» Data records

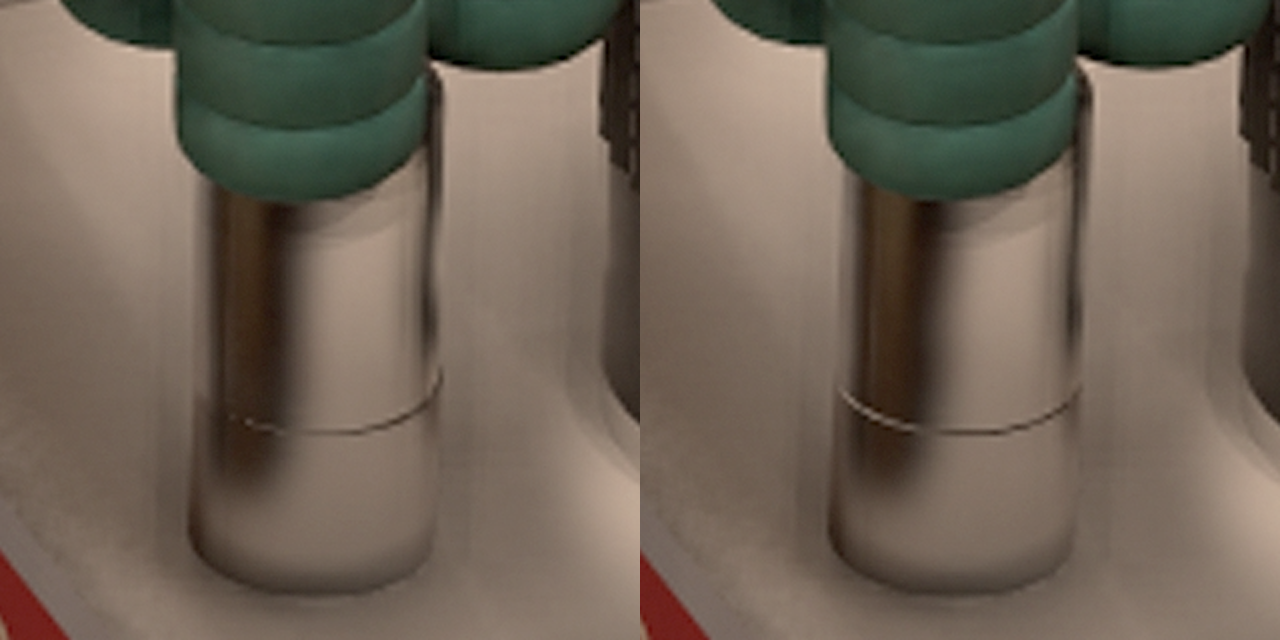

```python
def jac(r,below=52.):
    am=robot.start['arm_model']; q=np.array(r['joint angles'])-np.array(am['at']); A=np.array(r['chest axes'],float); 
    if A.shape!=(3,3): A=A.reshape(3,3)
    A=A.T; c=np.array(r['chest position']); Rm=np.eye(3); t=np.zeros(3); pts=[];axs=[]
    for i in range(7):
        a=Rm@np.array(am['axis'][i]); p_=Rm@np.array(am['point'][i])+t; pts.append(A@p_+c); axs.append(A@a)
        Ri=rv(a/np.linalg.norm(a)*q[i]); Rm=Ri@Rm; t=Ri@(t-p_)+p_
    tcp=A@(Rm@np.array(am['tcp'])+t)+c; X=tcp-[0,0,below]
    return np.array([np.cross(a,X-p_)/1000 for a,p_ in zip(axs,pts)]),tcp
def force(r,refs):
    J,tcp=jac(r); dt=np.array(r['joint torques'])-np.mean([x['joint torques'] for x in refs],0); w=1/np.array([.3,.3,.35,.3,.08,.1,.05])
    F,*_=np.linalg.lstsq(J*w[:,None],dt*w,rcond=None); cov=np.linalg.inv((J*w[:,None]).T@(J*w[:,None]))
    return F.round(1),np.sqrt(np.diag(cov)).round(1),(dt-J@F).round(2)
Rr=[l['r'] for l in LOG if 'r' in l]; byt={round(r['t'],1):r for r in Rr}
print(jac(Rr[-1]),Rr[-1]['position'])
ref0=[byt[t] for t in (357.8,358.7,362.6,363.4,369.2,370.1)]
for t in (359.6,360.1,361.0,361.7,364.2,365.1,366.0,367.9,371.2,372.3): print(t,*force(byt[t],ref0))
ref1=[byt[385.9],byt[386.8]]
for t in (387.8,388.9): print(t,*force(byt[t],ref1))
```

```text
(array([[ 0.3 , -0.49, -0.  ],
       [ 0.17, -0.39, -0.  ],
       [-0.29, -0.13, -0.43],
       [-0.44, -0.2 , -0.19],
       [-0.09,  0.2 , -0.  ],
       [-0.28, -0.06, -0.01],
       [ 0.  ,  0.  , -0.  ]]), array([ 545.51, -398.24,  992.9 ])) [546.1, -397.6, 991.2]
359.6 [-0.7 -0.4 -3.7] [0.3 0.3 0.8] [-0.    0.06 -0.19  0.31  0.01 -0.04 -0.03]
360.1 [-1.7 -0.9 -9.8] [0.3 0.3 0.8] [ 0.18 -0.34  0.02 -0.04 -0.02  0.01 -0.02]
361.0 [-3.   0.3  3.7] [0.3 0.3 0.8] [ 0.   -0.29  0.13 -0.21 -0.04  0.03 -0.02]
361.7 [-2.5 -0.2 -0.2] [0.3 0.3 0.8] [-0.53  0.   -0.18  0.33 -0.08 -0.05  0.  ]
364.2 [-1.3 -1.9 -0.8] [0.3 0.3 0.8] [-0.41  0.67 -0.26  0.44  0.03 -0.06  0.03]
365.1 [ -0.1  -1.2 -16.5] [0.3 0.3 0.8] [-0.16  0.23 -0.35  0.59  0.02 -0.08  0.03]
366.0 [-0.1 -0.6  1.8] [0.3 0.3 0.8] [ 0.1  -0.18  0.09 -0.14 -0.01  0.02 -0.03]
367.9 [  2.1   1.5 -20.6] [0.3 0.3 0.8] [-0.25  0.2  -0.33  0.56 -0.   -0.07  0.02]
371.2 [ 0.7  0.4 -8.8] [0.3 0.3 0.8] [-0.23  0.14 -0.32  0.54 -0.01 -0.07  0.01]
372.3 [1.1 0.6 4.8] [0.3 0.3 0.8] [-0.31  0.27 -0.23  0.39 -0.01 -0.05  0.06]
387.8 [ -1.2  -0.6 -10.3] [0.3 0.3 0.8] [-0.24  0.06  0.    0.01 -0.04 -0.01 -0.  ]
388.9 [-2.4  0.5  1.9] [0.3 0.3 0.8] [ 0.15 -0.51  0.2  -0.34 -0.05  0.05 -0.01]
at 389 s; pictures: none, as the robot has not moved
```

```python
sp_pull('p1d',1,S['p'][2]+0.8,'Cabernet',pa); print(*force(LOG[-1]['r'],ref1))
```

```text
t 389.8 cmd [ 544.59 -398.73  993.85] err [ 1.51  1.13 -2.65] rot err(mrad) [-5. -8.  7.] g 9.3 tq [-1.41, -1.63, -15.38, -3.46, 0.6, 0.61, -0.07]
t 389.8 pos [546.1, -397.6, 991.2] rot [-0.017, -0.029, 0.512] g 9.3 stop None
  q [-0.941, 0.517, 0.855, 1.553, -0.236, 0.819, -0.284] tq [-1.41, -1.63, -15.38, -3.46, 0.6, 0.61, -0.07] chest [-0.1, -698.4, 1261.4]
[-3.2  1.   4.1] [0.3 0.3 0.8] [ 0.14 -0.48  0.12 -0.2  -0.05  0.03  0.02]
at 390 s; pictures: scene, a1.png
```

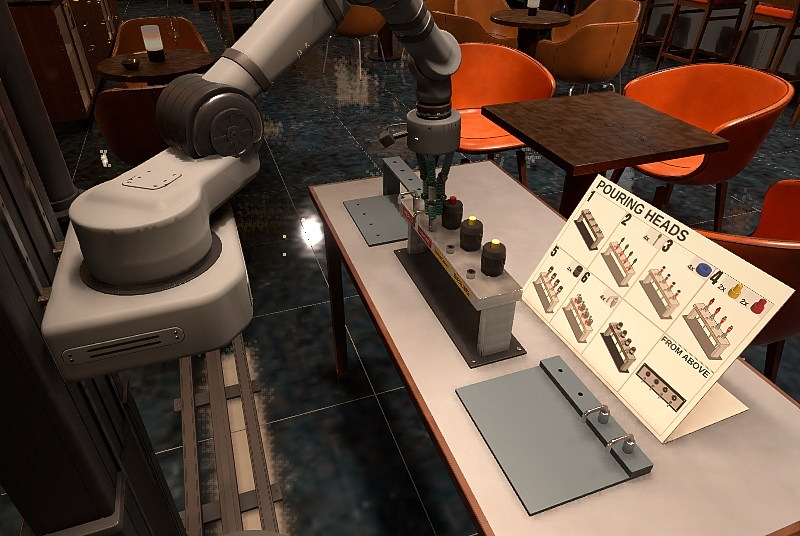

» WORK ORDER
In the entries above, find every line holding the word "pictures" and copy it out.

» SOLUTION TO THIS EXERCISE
at 389 s; pictures: none, as the robot has not moved
at 390 s; pictures: scene, a1.png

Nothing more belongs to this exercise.